So you have tennis elbow—but you don’t play tennis. What? Tennis elbow is a common name for the condition known as lateral epicondylitis. It’s a fairly prevalent issue among active adults. So what is it and how can you treat it? Read on to find out.
What Is Tennis Elbow?
According to the Mayo Clinic, tennis elbow is an overuse and muscle strain injury caused by repetitive motions of the wrist and arm.
Midway between your elbow and your wrist there is a tendon in the forearm called extensor carpi radialis brevis. In layman’s terms, this tendon simply allows your wrist to extend.
Through degeneration, overuse, or improper form, tennis elbow can occur in this area and, over time, become painful in the elbow, forearm, or wrist. Obviously, tennis elbow can affect those who perform repetitive movements with their elbow joint such as tennis or other racquet sports.
However, it is more common to occur in those people who perform repetitive movements with their wrist whether in the workplace or the “workout place” doing moves such as push-ups, pull-ups or weight lifting.
What Are Some Risk Factors For Tennis Elbow?
While anyone can get tennis elbow, these risk factors make it more likely to occur:
- Age: People of any age can have tennis elbow, but is most commonly diagnosed in people between the ages of 30-50.
- Repetitive Sports: People who participate in activities that use repetitive motions such as tennis, other racquet sports or weight lifting are more likely to have tennis elbow. You can also get elbow pain from workout classes that involve lots of repetitive arm motions like a yoga sculpt or boxing class.

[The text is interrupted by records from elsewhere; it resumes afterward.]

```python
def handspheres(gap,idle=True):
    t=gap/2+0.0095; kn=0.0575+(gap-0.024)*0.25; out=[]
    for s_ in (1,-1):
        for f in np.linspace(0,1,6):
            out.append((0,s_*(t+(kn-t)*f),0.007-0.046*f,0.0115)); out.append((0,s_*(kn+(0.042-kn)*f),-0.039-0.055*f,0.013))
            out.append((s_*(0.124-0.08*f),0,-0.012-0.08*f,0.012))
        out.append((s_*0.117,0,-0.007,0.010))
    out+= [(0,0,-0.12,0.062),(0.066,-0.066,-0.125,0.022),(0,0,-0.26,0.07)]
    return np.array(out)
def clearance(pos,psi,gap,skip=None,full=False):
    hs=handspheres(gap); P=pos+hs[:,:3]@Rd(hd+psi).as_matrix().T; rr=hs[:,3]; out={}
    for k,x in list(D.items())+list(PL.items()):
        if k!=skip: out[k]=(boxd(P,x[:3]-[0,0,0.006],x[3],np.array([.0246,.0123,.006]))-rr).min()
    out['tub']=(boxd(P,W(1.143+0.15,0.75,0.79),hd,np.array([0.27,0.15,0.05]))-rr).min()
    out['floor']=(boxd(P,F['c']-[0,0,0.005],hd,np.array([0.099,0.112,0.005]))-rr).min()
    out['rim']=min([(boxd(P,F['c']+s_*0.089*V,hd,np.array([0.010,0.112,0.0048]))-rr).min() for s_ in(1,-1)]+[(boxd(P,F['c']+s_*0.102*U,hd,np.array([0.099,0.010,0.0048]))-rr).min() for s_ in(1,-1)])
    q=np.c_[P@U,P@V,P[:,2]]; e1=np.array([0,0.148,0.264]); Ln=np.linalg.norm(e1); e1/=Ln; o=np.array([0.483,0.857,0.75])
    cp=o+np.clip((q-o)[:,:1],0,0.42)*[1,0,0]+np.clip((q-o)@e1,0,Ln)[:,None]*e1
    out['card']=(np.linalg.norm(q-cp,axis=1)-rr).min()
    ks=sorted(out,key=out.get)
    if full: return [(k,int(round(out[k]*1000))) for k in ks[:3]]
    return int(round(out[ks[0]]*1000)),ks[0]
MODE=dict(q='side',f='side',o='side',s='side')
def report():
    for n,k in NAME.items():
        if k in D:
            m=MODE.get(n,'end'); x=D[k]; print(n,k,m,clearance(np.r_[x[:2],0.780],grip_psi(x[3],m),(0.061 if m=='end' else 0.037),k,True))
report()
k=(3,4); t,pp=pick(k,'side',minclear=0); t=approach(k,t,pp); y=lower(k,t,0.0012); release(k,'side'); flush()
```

- Work-Related Motion. People who work in jobs that use repetitive motions of their wrist or arm such as carpenters, chefs, painters, or landscapers are more prone to this condition. You can even get tennis elbow from excessive typing; they sometimes call it “Computer Elbow!”
- Improper Form. Sometimes tennis elbow comes from using improper form during whatever motion you are using whether in sport or at work. Even if you take the time to heal, this condition will return if you don’t fix the form. Make sure to check with a professional.
What Are The Symptoms of Tennis Elbow?
If you suspect you have tennis elbow, here are some symptoms commonly associated with the condition. Keep in mind you may have one or more:
- Pain at the elbow joint
- Pain in the forearm or wrist
- Possible swelling
- Decreased grip strength
- Discomfort or pain when performing activities such as weight lifting, push-ups, or other repetitive movements
How Can I Treat Tennis Elbow?
Like most injuries or conditions, the best treatment is the most conservative! If this condition is new to you, take a break from the activity that is causing the problem. Although it can be hard to take a timeout from your favorite sport or workout, it will give your arm a chance to heal naturally, which is the most effective way to get better. Other treatments include:
- Rehabilitation exercises. Here are some exercises that can help you strengthen the muscles in the forearm and increase arm flexibility and range of motion, both important things for rehabilitating your condition.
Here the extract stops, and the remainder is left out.